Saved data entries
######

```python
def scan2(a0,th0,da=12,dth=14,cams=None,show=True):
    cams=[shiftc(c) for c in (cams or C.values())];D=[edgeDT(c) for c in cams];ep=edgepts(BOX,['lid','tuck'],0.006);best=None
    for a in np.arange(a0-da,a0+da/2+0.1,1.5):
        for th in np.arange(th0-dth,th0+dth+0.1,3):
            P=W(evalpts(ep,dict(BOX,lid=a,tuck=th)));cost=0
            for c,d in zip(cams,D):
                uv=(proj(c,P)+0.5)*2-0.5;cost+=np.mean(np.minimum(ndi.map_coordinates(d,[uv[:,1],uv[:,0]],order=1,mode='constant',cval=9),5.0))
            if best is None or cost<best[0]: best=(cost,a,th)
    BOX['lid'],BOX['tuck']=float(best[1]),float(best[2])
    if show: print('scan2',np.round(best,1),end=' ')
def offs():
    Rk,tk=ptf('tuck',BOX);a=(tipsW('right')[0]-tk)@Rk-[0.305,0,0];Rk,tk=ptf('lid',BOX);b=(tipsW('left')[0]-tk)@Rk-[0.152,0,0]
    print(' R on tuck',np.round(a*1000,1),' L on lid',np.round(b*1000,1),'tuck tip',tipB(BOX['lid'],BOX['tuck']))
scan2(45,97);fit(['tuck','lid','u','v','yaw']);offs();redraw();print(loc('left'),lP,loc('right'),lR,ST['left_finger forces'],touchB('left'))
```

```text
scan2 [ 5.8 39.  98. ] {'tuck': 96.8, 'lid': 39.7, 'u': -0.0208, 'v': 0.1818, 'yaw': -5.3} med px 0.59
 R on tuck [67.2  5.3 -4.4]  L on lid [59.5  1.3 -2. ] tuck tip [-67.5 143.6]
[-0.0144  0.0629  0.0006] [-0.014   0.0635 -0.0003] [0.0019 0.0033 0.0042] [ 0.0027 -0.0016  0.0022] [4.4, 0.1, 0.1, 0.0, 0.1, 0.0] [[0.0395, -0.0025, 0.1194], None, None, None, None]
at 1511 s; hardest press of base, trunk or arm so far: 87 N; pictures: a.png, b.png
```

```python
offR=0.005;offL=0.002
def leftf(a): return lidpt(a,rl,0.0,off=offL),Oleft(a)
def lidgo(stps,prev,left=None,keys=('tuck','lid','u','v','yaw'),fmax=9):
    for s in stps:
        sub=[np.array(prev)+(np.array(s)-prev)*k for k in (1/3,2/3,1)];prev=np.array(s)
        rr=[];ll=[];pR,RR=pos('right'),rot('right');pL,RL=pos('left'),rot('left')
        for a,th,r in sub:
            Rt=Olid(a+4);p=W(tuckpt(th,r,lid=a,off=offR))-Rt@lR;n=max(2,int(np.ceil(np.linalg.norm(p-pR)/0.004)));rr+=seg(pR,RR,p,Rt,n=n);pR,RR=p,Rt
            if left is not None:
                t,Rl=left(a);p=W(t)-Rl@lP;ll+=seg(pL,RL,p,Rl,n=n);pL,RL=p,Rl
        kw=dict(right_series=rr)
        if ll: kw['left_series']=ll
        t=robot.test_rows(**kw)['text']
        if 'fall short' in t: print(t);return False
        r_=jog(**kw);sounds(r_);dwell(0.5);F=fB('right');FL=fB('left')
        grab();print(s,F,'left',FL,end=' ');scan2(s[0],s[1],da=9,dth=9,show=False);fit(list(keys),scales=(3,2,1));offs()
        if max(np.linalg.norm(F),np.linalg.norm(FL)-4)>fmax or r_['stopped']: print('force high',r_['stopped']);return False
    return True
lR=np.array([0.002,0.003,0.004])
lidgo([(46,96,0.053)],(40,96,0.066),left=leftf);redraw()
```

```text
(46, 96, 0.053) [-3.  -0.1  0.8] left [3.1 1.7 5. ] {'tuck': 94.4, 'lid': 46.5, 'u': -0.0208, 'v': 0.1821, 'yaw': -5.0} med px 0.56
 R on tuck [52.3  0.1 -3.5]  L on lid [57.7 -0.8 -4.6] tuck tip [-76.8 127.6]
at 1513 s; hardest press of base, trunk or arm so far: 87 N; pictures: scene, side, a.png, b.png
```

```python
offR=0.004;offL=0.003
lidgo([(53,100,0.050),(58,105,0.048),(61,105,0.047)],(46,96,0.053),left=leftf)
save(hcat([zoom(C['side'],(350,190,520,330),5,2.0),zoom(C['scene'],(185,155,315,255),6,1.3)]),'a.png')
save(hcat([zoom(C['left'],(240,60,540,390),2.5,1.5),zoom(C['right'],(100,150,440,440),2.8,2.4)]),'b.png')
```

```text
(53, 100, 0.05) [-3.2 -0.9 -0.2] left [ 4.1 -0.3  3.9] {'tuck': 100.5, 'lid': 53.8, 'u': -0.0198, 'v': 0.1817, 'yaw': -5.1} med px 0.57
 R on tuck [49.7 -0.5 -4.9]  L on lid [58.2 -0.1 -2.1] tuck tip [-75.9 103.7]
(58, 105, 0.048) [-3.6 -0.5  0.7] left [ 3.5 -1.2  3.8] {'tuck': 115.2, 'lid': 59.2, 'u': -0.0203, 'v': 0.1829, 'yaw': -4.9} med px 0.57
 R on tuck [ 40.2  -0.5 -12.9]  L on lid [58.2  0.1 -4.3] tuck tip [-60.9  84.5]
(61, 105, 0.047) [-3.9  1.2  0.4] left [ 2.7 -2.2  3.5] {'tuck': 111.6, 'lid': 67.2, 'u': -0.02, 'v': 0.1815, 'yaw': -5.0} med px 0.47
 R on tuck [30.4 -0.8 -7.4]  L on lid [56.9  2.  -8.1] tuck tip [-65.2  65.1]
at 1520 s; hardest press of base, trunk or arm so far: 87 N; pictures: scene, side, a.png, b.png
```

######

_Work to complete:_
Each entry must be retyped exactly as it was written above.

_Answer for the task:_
```python
def scan2(a0,th0,da=12,dth=14,cams=None,show=True):
    cams=[shiftc(c) for c in (cams or C.values())];D=[edgeDT(c) for c in cams];ep=edgepts(BOX,['lid','tuck'],0.006);best=None
    for a in np.arange(a0-da,a0+da/2+0.1,1.5):
        for th in np.arange(th0-dth,th0+dth+0.1,3):
            P=W(evalpts(ep,dict(BOX,lid=a,tuck=th)));cost=0
            for c,d in zip(cams,D):
                uv=(proj(c,P)+0.5)*2-0.5;cost+=np.mean(np.minimum(ndi.map_coordinates(d,[uv[:,1],uv[:,0]],order=1,mode='constant',cval=9),5.0))
            if best is None or cost<best[0]: best=(cost,a,th)
    BOX['lid'],BOX['tuck']=float(best[1]),float(best[2])
    if show: print('scan2',np.round(best,1),end=' ')
def offs():
    Rk,tk=ptf('tuck',BOX);a=(tipsW('right')[0]-tk)@Rk-[0.305,0,0];Rk,tk=ptf('lid',BOX);b=(tipsW('left')[0]-tk)@Rk-[0.152,0,0]
    print(' R on tuck',np.round(a*1000,1),' L on lid',np.round(b*1000,1),'tuck tip',tipB(BOX['lid'],BOX['tuck']))
scan2(45,97);fit(['tuck','lid','u','v','yaw']);offs();redraw();print(loc('left'),lP,loc('right'),lR,ST['left_finger forces'],touchB('left'))
```

```text
scan2 [ 5.8 39.  98. ] {'tuck': 96.8, 'lid': 39.7, 'u': -0.0208, 'v': 0.1818, 'yaw': -5.3} med px 0.59
 R on tuck [67.2  5.3 -4.4]  L on lid [59.5  1.3 -2. ] tuck tip [-67.5 143.6]
[-0.0144  0.0629  0.0006] [-0.014   0.0635 -0.0003] [0.0019 0.0033 0.0042] [ 0.0027 -0.0016  0.0022] [4.4, 0.1, 0.1, 0.0, 0.1, 0.0] [[0.0395, -0.0025, 0.1194], None, None, None, None]
at 1511 s; hardest press of base, trunk or arm so far: 87 N; pictures: a.png, b.png
```

```python
offR=0.005;offL=0.002
def leftf(a): return lidpt(a,rl,0.0,off=offL),Oleft(a)
def lidgo(stps,prev,left=None,keys=('tuck','lid','u','v','yaw'),fmax=9):
    for s in stps:
        sub=[np.array(prev)+(np.array(s)-prev)*k for k in (1/3,2/3,1)];prev=np.array(s)
        rr=[];ll=[];pR,RR=pos('right'),rot('right');pL,RL=pos('left'),rot('left')
        for a,th,r in sub:
            Rt=Olid(a+4);p=W(tuckpt(th,r,lid=a,off=offR))-Rt@lR;n=max(2,int(np.ceil(np.linalg.norm(p-pR)/0.004)));rr+=seg(pR,RR,p,Rt,n=n);pR,RR=p,Rt
            if left is not None:
                t,Rl=left(a);p=W(t)-Rl@lP;ll+=seg(pL,RL,p,Rl,n=n);pL,RL=p,Rl
        kw=dict(right_series=rr)
        if ll: kw['left_series']=ll
        t=robot.test_rows(**kw)['text']
        if 'fall short' in t: print(t);return False
        r_=jog(**kw);sounds(r_);dwell(0.5);F=fB('right');FL=fB('left')
        grab();print(s,F,'left',FL,end=' ');scan2(s[0],s[1],da=9,dth=9,show=False);fit(list(keys),scales=(3,2,1));offs()
        if max(np.linalg.norm(F),np.linalg.norm(FL)-4)>fmax or r_['stopped']: print('force high',r_['stopped']);return False
    return True
lR=np.array([0.002,0.003,0.004])
lidgo([(46,96,0.053)],(40,96,0.066),left=leftf);redraw()
```

```text
(46, 96, 0.053) [-3.  -0.1  0.8] left [3.1 1.7 5. ] {'tuck': 94.4, 'lid': 46.5, 'u': -0.0208, 'v': 0.1821, 'yaw': -5.0} med px 0.56
 R on tuck [52.3  0.1 -3.5]  L on lid [57.7 -0.8 -4.6] tuck tip [-76.8 127.6]
at 1513 s; hardest press of base, trunk or arm so far: 87 N; pictures: scene, side, a.png, b.png
```

```python
offR=0.004;offL=0.003
lidgo([(53,100,0.050),(58,105,0.048),(61,105,0.047)],(46,96,0.053),left=leftf)
save(hcat([zoom(C['side'],(350,190,520,330),5,2.0),zoom(C['scene'],(185,155,315,255),6,1.3)]),'a.png')
save(hcat([zoom(C['left'],(240,60,540,390),2.5,1.5),zoom(C['right'],(100,150,440,440),2.8,2.4)]),'b.png')
```

```text
(53, 100, 0.05) [-3.2 -0.9 -0.2] left [ 4.1 -0.3  3.9] {'tuck': 100.5, 'lid': 53.8, 'u': -0.0198, 'v': 0.1817, 'yaw': -5.1} med px 0.57
 R on tuck [49.7 -0.5 -4.9]  L on lid [58.2 -0.1 -2.1] tuck tip [-75.9 103.7]
(58, 105, 0.048) [-3.6 -0.5  0.7] left [ 3.5 -1.2  3.8] {'tuck': 115.2, 'lid': 59.2, 'u': -0.0203, 'v': 0.1829, 'yaw': -4.9} med px 0.57
 R on tuck [ 40.2  -0.5 -12.9]  L on lid [58.2  0.1 -4.3] tuck tip [-60.9  84.5]
(61, 105, 0.047) [-3.9  1.2  0.4] left [ 2.7 -2.2  3.5] {'tuck': 111.6, 'lid': 67.2, 'u': -0.02, 'v': 0.1815, 'yaw': -5.0} med px 0.47
 R on tuck [30.4 -0.8 -7.4]  L on lid [56.9  2.  -8.1] tuck tip [-65.2  65.1]
at 1520 s; hardest press of base, trunk or arm so far: 87 N; pictures: scene, side, a.png, b.png
```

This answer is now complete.